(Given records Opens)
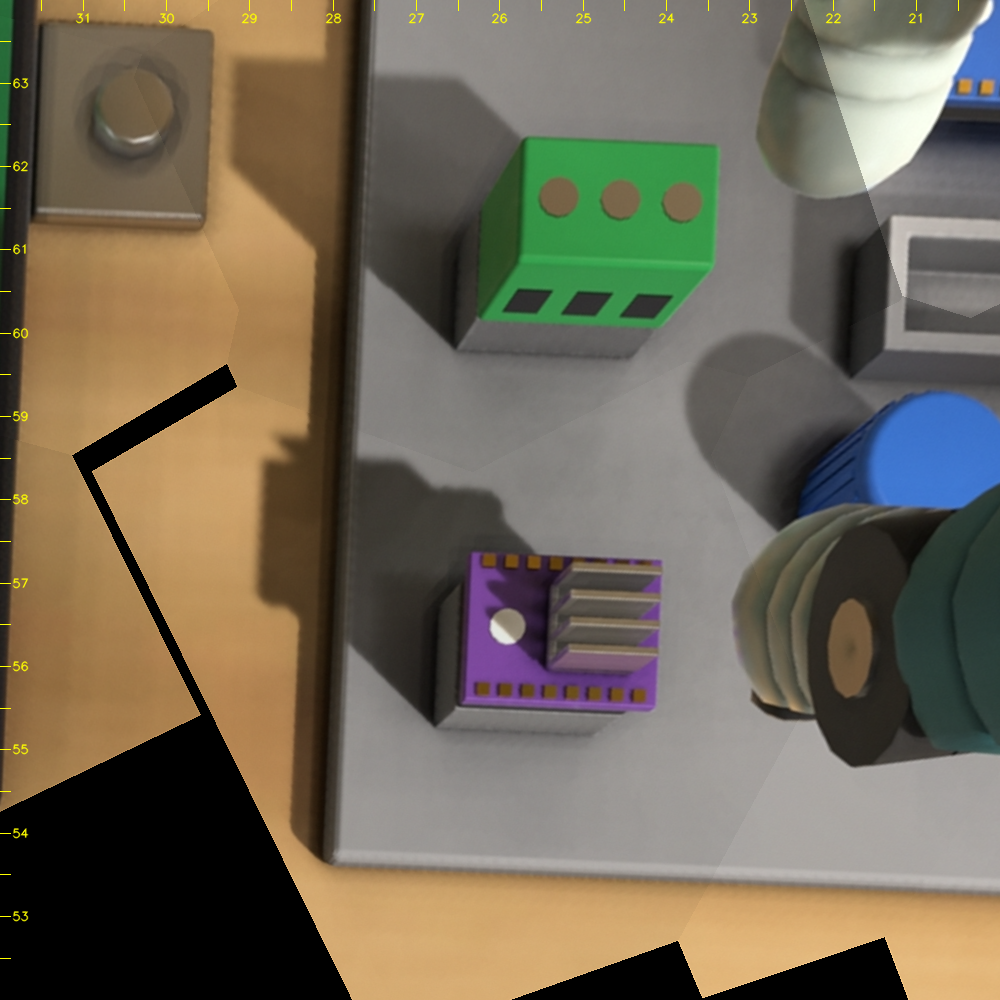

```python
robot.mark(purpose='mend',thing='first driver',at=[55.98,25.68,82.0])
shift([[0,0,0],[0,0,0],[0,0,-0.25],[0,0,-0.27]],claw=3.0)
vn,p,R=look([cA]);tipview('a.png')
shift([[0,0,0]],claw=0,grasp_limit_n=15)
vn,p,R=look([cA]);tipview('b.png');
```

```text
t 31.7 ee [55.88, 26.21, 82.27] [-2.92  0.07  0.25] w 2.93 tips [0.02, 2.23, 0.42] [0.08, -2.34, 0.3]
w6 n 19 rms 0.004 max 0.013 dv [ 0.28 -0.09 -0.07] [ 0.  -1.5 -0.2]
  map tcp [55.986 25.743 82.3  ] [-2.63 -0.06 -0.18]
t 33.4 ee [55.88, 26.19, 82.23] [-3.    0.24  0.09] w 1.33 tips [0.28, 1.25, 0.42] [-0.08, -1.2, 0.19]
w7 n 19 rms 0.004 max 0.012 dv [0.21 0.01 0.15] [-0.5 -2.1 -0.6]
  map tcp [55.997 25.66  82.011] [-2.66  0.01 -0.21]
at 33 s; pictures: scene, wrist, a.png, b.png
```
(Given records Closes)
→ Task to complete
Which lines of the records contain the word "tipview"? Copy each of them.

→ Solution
vn,p,R=look([cA]);tipview('a.png')
vn,p,R=look([cA]);tipview('b.png');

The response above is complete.